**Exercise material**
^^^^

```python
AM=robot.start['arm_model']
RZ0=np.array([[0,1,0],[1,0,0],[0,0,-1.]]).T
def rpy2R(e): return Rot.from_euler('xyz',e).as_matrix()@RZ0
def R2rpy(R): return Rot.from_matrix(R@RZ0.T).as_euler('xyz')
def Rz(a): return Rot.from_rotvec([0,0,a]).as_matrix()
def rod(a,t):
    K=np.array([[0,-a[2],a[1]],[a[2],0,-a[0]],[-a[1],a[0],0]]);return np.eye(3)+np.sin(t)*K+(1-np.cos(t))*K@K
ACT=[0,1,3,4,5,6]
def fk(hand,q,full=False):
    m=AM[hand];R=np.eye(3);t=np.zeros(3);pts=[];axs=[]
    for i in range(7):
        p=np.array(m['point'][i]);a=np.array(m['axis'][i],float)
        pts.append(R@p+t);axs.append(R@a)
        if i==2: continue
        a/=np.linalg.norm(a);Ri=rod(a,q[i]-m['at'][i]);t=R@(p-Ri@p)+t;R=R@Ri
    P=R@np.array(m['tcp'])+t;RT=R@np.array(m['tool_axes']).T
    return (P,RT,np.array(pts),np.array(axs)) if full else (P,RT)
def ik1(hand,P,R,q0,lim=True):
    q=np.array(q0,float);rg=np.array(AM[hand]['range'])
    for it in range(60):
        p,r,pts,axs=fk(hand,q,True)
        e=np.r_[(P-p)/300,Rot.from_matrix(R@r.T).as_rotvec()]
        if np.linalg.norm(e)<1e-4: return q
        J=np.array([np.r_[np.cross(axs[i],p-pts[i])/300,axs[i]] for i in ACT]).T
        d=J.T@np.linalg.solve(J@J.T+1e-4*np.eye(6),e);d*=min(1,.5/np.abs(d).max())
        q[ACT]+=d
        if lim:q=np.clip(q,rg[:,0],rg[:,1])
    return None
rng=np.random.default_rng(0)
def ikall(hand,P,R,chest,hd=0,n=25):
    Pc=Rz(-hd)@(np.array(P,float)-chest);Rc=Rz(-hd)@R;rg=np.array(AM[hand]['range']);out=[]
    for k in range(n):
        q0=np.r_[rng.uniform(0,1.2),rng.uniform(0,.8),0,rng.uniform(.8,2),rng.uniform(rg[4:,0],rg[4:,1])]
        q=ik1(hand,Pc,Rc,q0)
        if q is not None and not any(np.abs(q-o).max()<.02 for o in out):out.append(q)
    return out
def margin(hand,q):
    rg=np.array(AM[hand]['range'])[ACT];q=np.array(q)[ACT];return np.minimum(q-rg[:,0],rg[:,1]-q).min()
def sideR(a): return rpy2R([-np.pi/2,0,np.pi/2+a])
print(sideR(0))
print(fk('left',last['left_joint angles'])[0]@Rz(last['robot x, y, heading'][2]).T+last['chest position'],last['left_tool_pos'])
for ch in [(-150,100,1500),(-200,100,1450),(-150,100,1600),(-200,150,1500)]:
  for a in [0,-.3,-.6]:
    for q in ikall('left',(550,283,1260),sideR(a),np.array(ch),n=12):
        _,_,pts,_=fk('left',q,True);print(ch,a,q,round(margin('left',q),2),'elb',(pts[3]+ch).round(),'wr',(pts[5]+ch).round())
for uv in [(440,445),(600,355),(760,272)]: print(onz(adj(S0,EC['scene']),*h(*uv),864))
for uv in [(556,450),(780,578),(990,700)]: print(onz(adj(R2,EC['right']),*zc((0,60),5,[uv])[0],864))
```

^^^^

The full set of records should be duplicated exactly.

```python
AM=robot.start['arm_model']
RZ0=np.array([[0,1,0],[1,0,0],[0,0,-1.]]).T
def rpy2R(e): return Rot.from_euler('xyz',e).as_matrix()@RZ0
def R2rpy(R): return Rot.from_matrix(R@RZ0.T).as_euler('xyz')
def Rz(a): return Rot.from_rotvec([0,0,a]).as_matrix()
def rod(a,t):
    K=np.array([[0,-a[2],a[1]],[a[2],0,-a[0]],[-a[1],a[0],0]]);return np.eye(3)+np.sin(t)*K+(1-np.cos(t))*K@K
ACT=[0,1,3,4,5,6]
def fk(hand,q,full=False):
    m=AM[hand];R=np.eye(3);t=np.zeros(3);pts=[];axs=[]
    for i in range(7):
        p=np.array(m['point'][i]);a=np.array(m['axis'][i],float)
        pts.append(R@p+t);axs.append(R@a)
        if i==2: continue
        a/=np.linalg.norm(a);Ri=rod(a,q[i]-m['at'][i]);t=R@(p-Ri@p)+t;R=R@Ri
    P=R@np.array(m['tcp'])+t;RT=R@np.array(m['tool_axes']).T
    return (P,RT,np.array(pts),np.array(axs)) if full else (P,RT)
def ik1(hand,P,R,q0,lim=True):
    q=np.array(q0,float);rg=np.array(AM[hand]['range'])
    for it in range(60):
        p,r,pts,axs=fk(hand,q,True)
        e=np.r_[(P-p)/300,Rot.from_matrix(R@r.T).as_rotvec()]
        if np.linalg.norm(e)<1e-4: return q
        J=np.array([np.r_[np.cross(axs[i],p-pts[i])/300,axs[i]] for i in ACT]).T
        d=J.T@np.linalg.solve(J@J.T+1e-4*np.eye(6),e);d*=min(1,.5/np.abs(d).max())
        q[ACT]+=d
        if lim:q=np.clip(q,rg[:,0],rg[:,1])
    return None
rng=np.random.default_rng(0)
def ikall(hand,P,R,chest,hd=0,n=25):
    Pc=Rz(-hd)@(np.array(P,float)-chest);Rc=Rz(-hd)@R;rg=np.array(AM[hand]['range']);out=[]
    for k in range(n):
        q0=np.r_[rng.uniform(0,1.2),rng.uniform(0,.8),0,rng.uniform(.8,2),rng.uniform(rg[4:,0],rg[4:,1])]
        q=ik1(hand,Pc,Rc,q0)
        if q is not None and not any(np.abs(q-o).max()<.02 for o in out):out.append(q)
    return out
def margin(hand,q):
    rg=np.array(AM[hand]['range'])[ACT];q=np.array(q)[ACT];return np.minimum(q-rg[:,0],rg[:,1]-q).min()
def sideR(a): return rpy2R([-np.pi/2,0,np.pi/2+a])
print(sideR(0))
print(fk('left',last['left_joint angles'])[0]@Rz(last['robot x, y, heading'][2]).T+last['chest position'],last['left_tool_pos'])
for ch in [(-150,100,1500),(-200,100,1450),(-150,100,1600),(-200,150,1500)]:
  for a in [0,-.3,-.6]:
    for q in ikall('left',(550,283,1260),sideR(a),np.array(ch),n=12):
        _,_,pts,_=fk('left',q,True);print(ch,a,q,round(margin('left',q),2),'elb',(pts[3]+ch).round(),'wr',(pts[5]+ch).round())
for uv in [(440,445),(600,355),(760,272)]: print(onz(adj(S0,EC['scene']),*h(*uv),864))
for uv in [(556,450),(780,578),(990,700)]: print(onz(adj(R2,EC['right']),*zc((0,60),5,[uv])[0],864))
```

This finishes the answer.